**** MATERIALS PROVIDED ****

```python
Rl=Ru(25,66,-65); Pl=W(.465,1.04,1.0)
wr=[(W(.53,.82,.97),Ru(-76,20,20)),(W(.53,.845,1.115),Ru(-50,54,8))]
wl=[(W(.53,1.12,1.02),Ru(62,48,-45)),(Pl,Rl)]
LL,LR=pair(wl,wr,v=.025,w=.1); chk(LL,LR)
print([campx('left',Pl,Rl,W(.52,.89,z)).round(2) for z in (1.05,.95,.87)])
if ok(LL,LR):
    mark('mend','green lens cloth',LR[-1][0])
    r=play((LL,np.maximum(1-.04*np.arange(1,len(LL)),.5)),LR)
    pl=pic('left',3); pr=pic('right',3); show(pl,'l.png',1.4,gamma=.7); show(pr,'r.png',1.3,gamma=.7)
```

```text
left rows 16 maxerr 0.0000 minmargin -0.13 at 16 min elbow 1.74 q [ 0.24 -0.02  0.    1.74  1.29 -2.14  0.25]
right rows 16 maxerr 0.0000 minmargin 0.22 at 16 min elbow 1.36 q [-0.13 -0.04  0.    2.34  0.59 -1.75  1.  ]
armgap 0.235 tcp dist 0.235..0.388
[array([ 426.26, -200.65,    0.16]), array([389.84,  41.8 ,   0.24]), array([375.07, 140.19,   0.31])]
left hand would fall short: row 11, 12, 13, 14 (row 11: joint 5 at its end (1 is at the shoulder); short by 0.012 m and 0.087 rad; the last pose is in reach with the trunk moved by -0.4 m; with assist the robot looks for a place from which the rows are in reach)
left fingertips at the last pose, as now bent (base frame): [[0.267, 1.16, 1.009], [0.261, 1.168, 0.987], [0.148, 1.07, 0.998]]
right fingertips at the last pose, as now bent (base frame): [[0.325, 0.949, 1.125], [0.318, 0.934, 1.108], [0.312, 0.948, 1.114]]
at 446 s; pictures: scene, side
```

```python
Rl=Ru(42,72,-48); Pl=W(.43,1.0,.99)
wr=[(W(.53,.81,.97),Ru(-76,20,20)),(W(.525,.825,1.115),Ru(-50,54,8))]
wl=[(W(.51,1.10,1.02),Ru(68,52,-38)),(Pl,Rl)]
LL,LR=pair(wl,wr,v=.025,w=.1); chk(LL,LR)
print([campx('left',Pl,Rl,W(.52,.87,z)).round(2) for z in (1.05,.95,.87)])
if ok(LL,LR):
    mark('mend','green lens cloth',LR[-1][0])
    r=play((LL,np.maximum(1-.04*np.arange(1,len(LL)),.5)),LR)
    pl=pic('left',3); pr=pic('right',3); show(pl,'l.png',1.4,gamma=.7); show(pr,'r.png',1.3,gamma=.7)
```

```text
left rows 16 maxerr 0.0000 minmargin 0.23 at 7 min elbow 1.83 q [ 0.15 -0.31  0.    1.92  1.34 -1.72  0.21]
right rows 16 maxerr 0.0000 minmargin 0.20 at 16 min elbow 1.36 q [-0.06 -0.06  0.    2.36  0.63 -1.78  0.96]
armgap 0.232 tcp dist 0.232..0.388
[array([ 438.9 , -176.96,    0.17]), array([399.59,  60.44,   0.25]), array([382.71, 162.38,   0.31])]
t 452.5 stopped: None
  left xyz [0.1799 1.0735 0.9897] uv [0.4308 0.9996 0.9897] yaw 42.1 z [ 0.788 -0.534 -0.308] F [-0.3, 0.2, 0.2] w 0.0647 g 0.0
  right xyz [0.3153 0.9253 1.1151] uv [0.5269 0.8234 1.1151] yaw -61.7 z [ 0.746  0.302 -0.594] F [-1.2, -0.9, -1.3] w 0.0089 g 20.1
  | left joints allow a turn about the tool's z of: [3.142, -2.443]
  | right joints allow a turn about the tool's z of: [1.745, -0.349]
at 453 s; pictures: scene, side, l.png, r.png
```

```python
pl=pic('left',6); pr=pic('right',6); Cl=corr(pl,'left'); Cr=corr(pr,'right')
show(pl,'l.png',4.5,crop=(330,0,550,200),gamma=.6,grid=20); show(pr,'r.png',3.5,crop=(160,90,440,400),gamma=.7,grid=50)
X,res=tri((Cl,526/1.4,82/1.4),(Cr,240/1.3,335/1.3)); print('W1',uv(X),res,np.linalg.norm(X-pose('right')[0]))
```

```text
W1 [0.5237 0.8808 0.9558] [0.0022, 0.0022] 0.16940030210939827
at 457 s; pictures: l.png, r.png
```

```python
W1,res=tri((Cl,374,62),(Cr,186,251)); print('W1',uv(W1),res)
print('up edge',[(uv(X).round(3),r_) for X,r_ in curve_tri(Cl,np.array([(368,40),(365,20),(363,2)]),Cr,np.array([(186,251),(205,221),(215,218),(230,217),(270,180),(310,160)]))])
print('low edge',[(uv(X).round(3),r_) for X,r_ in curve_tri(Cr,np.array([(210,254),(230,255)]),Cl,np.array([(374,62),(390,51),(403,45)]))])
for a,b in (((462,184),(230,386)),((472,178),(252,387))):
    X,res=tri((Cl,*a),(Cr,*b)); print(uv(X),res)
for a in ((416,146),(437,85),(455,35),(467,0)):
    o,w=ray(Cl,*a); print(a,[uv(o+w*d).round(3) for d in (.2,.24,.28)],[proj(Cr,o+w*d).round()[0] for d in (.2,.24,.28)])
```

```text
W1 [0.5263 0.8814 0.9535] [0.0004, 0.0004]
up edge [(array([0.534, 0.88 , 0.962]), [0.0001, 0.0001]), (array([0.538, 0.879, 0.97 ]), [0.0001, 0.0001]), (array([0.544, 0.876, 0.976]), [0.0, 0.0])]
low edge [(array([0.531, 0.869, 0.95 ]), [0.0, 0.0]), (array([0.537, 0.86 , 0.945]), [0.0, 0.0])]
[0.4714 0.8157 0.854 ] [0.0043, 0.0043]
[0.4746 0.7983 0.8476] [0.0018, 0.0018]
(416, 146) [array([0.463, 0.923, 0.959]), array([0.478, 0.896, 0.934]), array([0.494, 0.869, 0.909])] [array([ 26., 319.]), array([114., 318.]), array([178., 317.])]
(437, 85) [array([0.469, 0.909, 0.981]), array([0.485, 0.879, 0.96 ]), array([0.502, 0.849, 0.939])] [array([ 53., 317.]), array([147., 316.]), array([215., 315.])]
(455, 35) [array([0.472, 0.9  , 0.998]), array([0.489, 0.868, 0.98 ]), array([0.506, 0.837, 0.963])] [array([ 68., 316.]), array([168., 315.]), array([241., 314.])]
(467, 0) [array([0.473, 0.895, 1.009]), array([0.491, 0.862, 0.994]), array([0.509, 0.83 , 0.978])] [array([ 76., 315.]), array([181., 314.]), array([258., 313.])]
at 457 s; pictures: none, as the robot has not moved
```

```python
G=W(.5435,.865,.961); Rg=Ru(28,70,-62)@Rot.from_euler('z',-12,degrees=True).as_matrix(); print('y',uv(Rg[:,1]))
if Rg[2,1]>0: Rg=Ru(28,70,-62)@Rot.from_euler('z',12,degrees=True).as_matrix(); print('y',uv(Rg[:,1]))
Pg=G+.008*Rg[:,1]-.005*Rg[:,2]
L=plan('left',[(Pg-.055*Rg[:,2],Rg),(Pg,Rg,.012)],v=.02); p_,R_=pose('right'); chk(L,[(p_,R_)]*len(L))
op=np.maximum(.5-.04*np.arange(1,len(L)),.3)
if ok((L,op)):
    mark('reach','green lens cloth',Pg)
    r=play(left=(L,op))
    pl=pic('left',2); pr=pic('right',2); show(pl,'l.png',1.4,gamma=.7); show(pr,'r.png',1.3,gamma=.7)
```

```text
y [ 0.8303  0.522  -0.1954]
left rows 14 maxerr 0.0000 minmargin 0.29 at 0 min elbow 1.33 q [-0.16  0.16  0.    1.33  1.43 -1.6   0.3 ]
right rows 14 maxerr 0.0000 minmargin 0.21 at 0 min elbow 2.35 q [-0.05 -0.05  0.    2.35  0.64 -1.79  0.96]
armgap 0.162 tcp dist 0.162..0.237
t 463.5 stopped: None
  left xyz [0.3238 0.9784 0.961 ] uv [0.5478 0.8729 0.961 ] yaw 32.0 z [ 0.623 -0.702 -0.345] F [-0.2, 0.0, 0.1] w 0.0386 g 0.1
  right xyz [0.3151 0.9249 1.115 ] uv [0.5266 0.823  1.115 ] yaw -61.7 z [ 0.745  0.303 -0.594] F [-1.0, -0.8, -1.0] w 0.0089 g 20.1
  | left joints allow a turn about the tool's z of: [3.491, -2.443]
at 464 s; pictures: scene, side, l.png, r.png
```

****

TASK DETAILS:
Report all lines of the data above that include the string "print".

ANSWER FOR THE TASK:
print([campx('left',Pl,Rl,W(.52,.89,z)).round(2) for z in (1.05,.95,.87)])
print([campx('left',Pl,Rl,W(.52,.87,z)).round(2) for z in (1.05,.95,.87)])
X,res=tri((Cl,526/1.4,82/1.4),(Cr,240/1.3,335/1.3)); print('W1',uv(X),res,np.linalg.norm(X-pose('right')[0]))
W1,res=tri((Cl,374,62),(Cr,186,251)); print('W1',uv(W1),res)
print('up edge',[(uv(X).round(3),r_) for X,r_ in curve_tri(Cl,np.array([(368,40),(365,20),(363,2)]),Cr,np.array([(186,251),(205,221),(215,218),(230,217),(270,180),(310,160)]))])
print('low edge',[(uv(X).round(3),r_) for X,r_ in curve_tri(Cr,np.array([(210,254),(230,255)]),Cl,np.array([(374,62),(390,51),(403,45)]))])
    X,res=tri((Cl,*a),(Cr,*b)); print(uv(X),res)
    o,w=ray(Cl,*a); print(a,[uv(o+w*d).round(3) for d in (.2,.24,.28)],[proj(Cr,o+w*d).round()[0] for d in (.2,.24,.28)])
G=W(.5435,.865,.961); Rg=Ru(28,70,-62)@Rot.from_euler('z',-12,degrees=True).as_matrix(); print('y',uv(Rg[:,1]))
if Rg[2,1]>0: Rg=Ru(28,70,-62)@Rot.from_euler('z',12,degrees=True).as_matrix(); print('y',uv(Rg[:,1]))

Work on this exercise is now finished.